Players Take on More Risk When Relief Is Automatic

In Heat: Pedal to the Metal, players race their cards around a racetrack by playing cards and shifting gears. Throughout the race, they have opportunities to add heat cards from their engine to their deck to push past their limits. Taking on Heat creates short-term risks, as the cards may clog your hand at a crucial moment. But the game makes one design choice that gets players to embrace the danger: make them fear missing out on free relief even more.

Gears in Heat determine how many cards you play. In the lowest gear, you play one card; in the highest gear, you play four. You don't always want to play aggressively, since you need to go slow through tight corners to avoid spinning out. When in low gear, you gain a cooling bonus and can remove up to three heat cards from your hand. This is where the urge to take risks kicks in: at some point in the race, you will certainly shift into low gear, and if you have no heat cards in your hand, you will waste a golden opportunity to get rid of them. Players want to take on risk so they can get rid of it later.

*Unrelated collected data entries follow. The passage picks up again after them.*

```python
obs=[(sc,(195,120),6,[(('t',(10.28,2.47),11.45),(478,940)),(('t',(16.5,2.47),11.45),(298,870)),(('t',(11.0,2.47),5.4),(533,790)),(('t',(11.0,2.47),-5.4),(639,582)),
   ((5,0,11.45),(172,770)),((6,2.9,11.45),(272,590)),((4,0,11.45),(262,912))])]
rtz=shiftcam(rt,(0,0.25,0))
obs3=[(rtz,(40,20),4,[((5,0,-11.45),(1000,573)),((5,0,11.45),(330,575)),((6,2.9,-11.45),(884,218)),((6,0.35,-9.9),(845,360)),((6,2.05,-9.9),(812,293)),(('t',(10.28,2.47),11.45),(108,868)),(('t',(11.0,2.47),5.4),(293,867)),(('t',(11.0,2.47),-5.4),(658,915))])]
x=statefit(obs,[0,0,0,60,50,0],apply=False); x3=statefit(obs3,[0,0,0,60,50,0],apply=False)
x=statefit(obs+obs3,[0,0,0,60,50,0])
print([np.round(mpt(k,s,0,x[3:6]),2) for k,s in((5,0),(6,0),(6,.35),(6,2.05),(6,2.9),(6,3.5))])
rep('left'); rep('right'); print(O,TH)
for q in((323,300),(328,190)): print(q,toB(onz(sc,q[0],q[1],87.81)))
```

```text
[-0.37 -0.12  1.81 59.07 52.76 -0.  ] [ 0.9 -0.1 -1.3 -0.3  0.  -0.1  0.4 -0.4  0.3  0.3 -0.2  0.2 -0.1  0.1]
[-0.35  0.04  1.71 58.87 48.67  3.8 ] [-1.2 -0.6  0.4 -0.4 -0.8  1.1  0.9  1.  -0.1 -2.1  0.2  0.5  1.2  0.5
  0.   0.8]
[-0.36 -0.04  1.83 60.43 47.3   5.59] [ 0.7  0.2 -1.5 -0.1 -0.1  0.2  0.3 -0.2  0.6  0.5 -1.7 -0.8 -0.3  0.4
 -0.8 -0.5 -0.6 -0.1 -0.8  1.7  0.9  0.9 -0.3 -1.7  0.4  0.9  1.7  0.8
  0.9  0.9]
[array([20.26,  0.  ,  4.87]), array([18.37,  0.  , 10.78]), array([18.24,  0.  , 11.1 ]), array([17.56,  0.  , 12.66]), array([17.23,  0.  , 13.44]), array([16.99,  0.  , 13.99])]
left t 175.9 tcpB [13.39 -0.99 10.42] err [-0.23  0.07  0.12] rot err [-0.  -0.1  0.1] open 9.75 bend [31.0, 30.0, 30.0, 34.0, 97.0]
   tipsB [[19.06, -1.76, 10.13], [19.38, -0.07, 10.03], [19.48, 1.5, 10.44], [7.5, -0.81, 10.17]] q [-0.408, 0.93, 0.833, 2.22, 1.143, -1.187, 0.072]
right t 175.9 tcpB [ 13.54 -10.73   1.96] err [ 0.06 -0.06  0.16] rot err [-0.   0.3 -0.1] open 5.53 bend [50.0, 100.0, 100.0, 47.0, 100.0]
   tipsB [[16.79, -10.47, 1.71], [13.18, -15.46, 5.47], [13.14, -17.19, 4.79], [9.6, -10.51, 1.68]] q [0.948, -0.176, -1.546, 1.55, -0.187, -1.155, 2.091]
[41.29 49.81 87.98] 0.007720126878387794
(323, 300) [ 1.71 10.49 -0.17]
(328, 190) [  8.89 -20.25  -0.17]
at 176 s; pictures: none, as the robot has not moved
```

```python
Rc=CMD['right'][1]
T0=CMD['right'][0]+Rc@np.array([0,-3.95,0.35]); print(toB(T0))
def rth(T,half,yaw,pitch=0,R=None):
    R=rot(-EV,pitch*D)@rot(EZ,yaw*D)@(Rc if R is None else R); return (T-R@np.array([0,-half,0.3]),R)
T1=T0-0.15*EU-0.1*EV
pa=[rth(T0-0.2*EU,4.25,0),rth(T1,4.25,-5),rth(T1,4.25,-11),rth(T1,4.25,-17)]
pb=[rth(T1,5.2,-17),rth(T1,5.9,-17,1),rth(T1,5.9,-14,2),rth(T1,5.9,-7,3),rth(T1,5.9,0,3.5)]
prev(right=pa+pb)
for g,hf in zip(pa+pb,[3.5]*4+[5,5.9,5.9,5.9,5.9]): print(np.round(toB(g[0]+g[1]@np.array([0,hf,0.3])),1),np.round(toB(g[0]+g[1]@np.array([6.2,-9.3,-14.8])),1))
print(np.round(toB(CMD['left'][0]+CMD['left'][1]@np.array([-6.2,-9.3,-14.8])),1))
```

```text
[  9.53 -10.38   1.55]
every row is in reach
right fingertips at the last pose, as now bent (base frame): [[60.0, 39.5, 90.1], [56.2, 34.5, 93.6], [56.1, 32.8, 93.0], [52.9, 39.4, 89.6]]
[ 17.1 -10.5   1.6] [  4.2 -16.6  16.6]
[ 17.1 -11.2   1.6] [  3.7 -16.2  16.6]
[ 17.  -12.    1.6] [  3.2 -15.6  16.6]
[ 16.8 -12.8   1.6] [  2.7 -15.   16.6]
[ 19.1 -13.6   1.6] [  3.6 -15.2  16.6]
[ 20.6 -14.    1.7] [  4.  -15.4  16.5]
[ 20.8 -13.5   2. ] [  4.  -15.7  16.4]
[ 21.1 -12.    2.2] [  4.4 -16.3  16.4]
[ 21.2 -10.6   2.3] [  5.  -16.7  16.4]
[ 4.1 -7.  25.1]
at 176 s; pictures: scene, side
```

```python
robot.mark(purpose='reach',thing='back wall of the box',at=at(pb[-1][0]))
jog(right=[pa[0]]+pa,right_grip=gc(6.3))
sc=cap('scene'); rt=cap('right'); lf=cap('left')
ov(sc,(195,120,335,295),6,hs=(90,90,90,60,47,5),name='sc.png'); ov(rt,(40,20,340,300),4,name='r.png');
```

The fact that the cooling bonus is automatic is what makes this so effective. By contrast, consider Le Havre, a game in which you either feed your workers every round or go into debt to pay them. Going into debt is a viable strategy, as long as you find ways to repay it before the game ends, such as using the Local Court to get your debts forgiven. Unlike free cooling, interacting with the Local Court is optional; it costs a turn, so players who ignore it don't feel like they missed out on anything. Where free relief creates pressure to benefit from it, relief that has a cost just feels like unexercised options if unused.

Risky strategies are one of the things that make games so exciting, providing opportunities for positive surprises, but you need to encourage players to take those risks in the first place. Framing relief as an opportunity to miss, rather than as one option among many, changes how players evaluate their incentives. Nothing is ever really free, but that doesn't mean you can't present it that way.